188th Fighter Squadron
& 150th Defense System Evaluation Flight
150th Fighter Wing New Mexico ANG
(Note: This web site will be upgraded starting 21 November, 2014 and lasting for about a week. )
The 188th Fighter Squadron came into being on July 7, 1947 at what is now Kirtland Air Force Base, as the 188th Fighter Bomber Squadron equipped with 25 F-51Ds. A utility flight was also equipped with Douglas A-26s. As with every other ANG unit there were also T-6 Texans. The use of the nickname "Tacos" probably started about the same time. In 1948 the unit became a Fighter Interceptor Squadron. During the Korean War the unit was federalized and served at Long Beach Municipal Airport, returning to state control and Kirtland afterwards.
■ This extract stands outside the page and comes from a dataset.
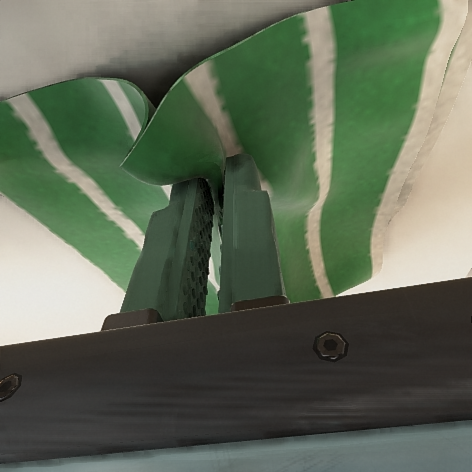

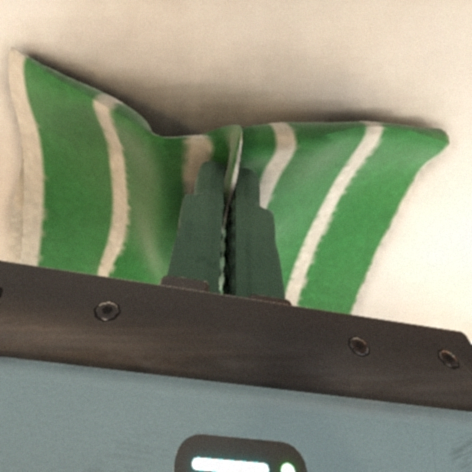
The unit operated Mustangs until 1953 when they were replaced by F-80Cs. The F-80s were in turn replaced with F-100As (and two seat F-100Fs) in 1958. New Mexico held the distinction of being the first state with an Air National Guard unit to operate the Hun. The A model was itself replaced with the F-100C in 1964 and the 188th became a Tactical Fighter Squadron. 1968 and the USS Pueblo Crisis again brought federalization and this time a deployment to Tuy Hoa Air Base in South Vietnam as a component of the 31st Tactical Fighter Wing. The unit returned to state control in June, 1969 and in 1973 became the first ANG unit to convert to the A-7D. In 1980 the two seat A-7K was also added. The A-7D is officially the "Corsair II" (a Navy name!), but is referred to in USAF service as the "SLUF". That acronym is often stated as "Short Little Ugly Fella". In reality the "F" is NOT for "Fella". The SLUF served the Tacos well until 1991 when it was replaced with the F-16C and D. In 2010 the unit was inactivated, leaving no flying unit with the NM ANG. A Wikipedia article listed the 188th Rescue Squadron in 2013, but as of late 2014 that is not the case.
The 150th Defense Systems Evaluation Flight was a component of the 188th. It was created to provide systems evaluation for the U.S. Army. This is a role that the Tacos had taken on in the 1970s while flying the F-100C, when the 188th replaced the 4758th DSES (another Hun unit) flying from Biggs AFB and later Holloman AFB provided support for Army Air Defense Artillery units at White Sands Missile Range, New Mexico. The 150th DSE operated eight "Block 30" F-16Cs performing the same duty at WSMR. This also benefited the USAF, as it provided good testing against air defense systems and allows tactics to be developed before combat starts. The flight disbanded in 2007.
The 150th Fighter Wing was the parent unit for the 188th FS. It was formed in 1957 as the 150th Tactical Fighter Group to administer the units that supported the function of the 188th FS. The designation of the 150th has changed to reflect the changes of missions: TFG, FIG. In 1995 the 150th TFG became a Wing, as the 150th FW. On 1 December, 2013 the designation became the 150th Special Operations Wing. In this function it will train combat ready crews for the 58th Special Operations Wing.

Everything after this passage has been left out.